History of Beacon of Hope Church

History: First and Wesley, now Beacon of Hope

The history of the Beacon of Hope United Methodist Church in Framingham can be traced back through the lineage of two churches: First United Methodist Church in North Framingham and Wesley Church in South Framingham.

First United Methodist Church was founded in 1793 with 7 members representing just three families. These members held classes that remained small but active in Saxonville village. Bishop Asbury, of these early years, noted that the First Methodist Church was "a society full of tenderness, sweetness, and love."

First Church always had been in the North part of Framingham but the actual building location changed quite a few times. Our first building was north of Saxonville on Potter Road. This building was then moved to Church Street (otherwise known as Fuller Street) and then to the corner of Elm and Concord. The church then built a new building in Saxonville. This was First's home for 81 years. This church building is now used by the Seventh Day Adventist Church, a testament to fine construction and the giving Methodist spirit creating a new legacy and space for others to worship.

In the early 1960s, First Church made its move to the current home at the intersection of Brook and Water Streets. Apparently, this location was selected due to a church fair sewing workshop and a comment made by one of the women. In all of First Church's homes, this blessing has held true: "may it be ever filled with the glory of the Lord. Yes, may it provide to be a house of God in very deed."

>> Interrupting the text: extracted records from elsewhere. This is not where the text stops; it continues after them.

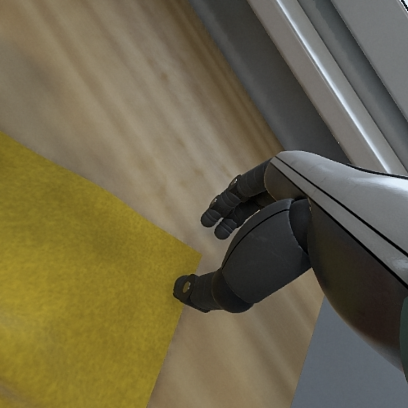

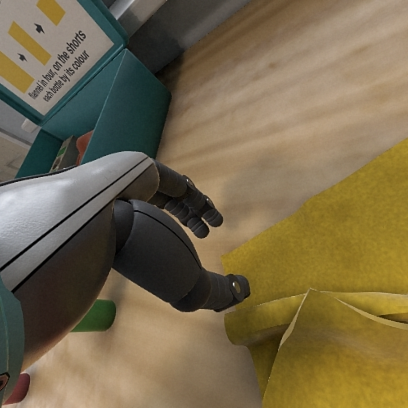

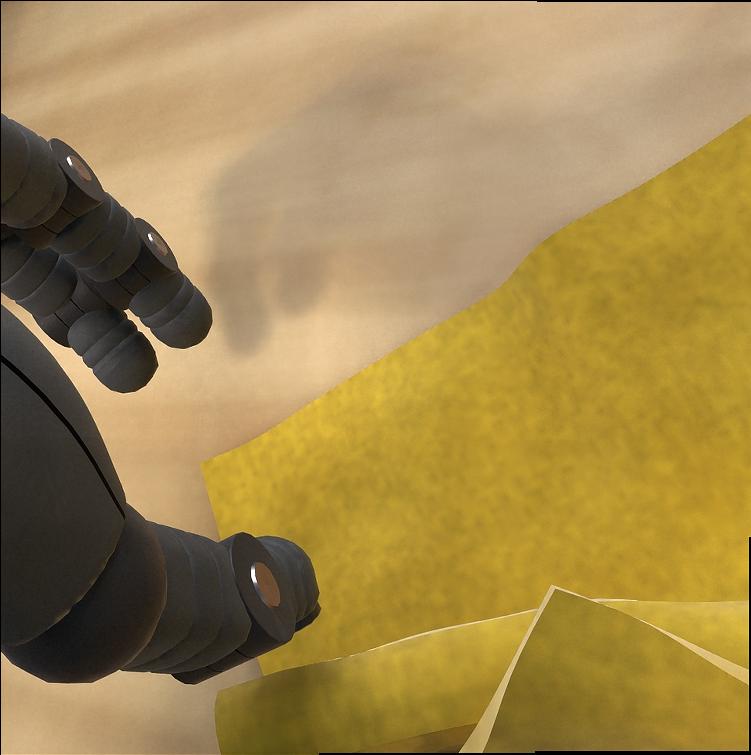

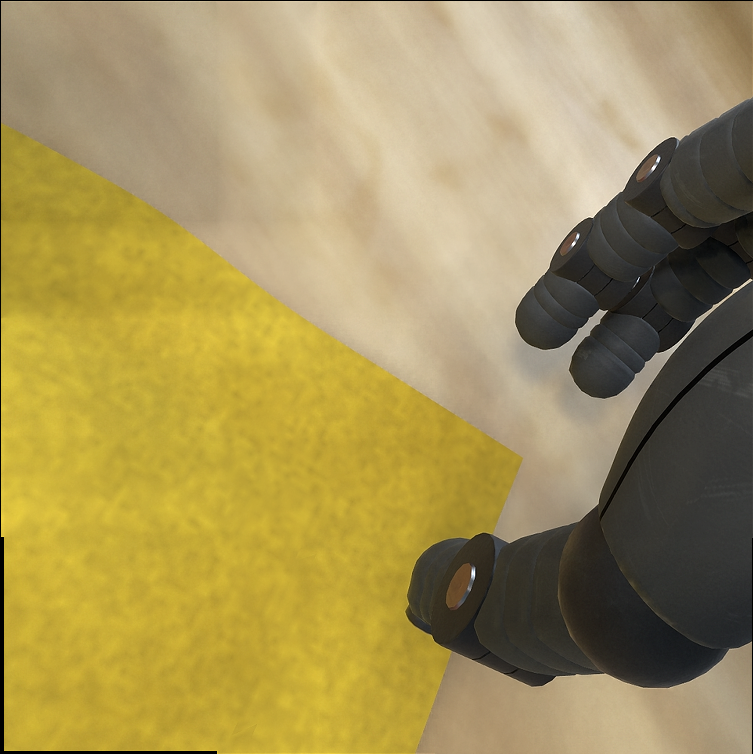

Wesley Methodist Church began as the First Society of Methodists in South Framingham with 20 men and women in 1869. This was when Framingham and South Framingham were two distinct towns. Wesley then became the Irving Street Methodist Episcopal Church in the late 1800s. Notably, at the Irving Street location, there was a Chinese Sunday School run for local laundrymen. Each man had his own teacher. Then, the church was renamed the First Methodist Episcopal Church of South Framingham and in 1915, it moved to a new building on Lincoln Street and Concord Street.

In 1919, because of a town name change, it became Wesley Methodist Church. In 1944, Rev. Lemuel Lord prayed for Wesley: "We ask the prayers of our people for God's Will to be done with His Church. May His will be done with and in each of us." In 1966, Wesley moved to 80 Beacon Street. At the time, Bishop Mathews said, "It is said that every generation of Christians should have an opportunity to build a church. This privilege has now come to Methodists in Framingham and I congratulate them on the prospect. In building a church, it is possible to become the church in a new sense. It need not, then, be merely a back-breaking financial burden but should be an experience in the meaning of Christian life. It can be a way of loving God and our neighbor, of serving the community, and offering abundant life in Christ to our fellow men. May God bless you and guide you throughout this undertaking."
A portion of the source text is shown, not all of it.